The WikiLeaks founder has said he fears Sweden intends to hand him over to the United States, where he could face prosecution over his part in the leaking of hundreds of thousands of secret battlefield reports and embassy cables.

Ecuadorian President Rafael Correa yesterday said in an interview with state-run television that if Julian Assange were to be extradited to the United States, “there would be no guarantee of due process.”

“What we want is to insure a fair trial and the right to life for Mr. Assange, but there are clear and serious indications of political persecution,” he said.

The 41-year-old Australian former hacker has denied the sex crime allegations and accused Washington of carrying out a “witch hunt” aimed at silencing critics of its policies.

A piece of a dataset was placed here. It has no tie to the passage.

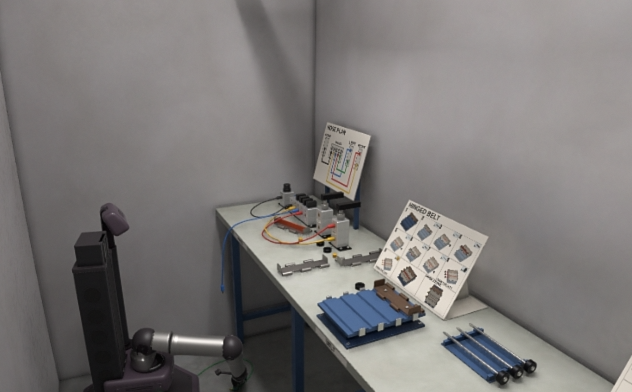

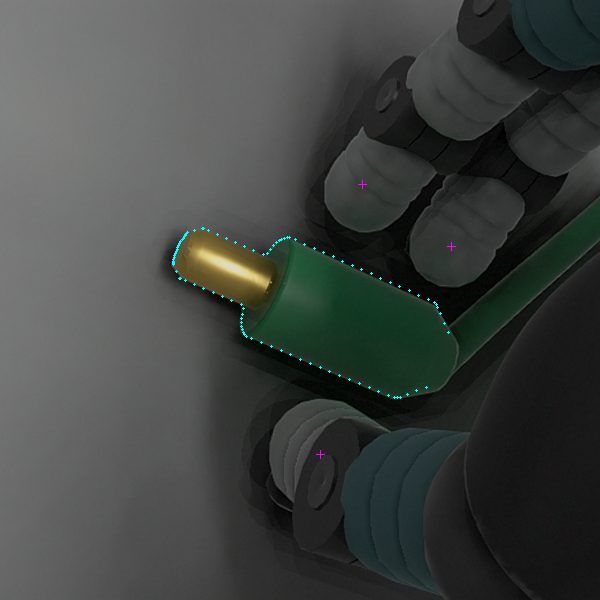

Julian Assange yesterday accused Sweden of “consigning neutrality to the dustbin of history” by taking part in the NATO-led war in Afghanistan and backing last year’s no-fly zone in Libya, which helped rebels topple Muammar Gaddafi.

His remarks were carried in Spanish by Ecuadorian state television, which interviewed him inside the London embassy.

The United States called WikiLeaks a national security threat following its release of thousands of war reports from Iraq and Afghanistan as well as a trove of often-embarrassing classified State Department cables in 2010.

Rafael Correa said there were three ways to resolve the diplomatic impasse with London: either both Britain and Sweden could guarantee that Julian Assange won’t be sent to a third country and Swedish prosecutors could question him in the Ecuadoran embassy, or British authorities could allow him to leave without arresting him.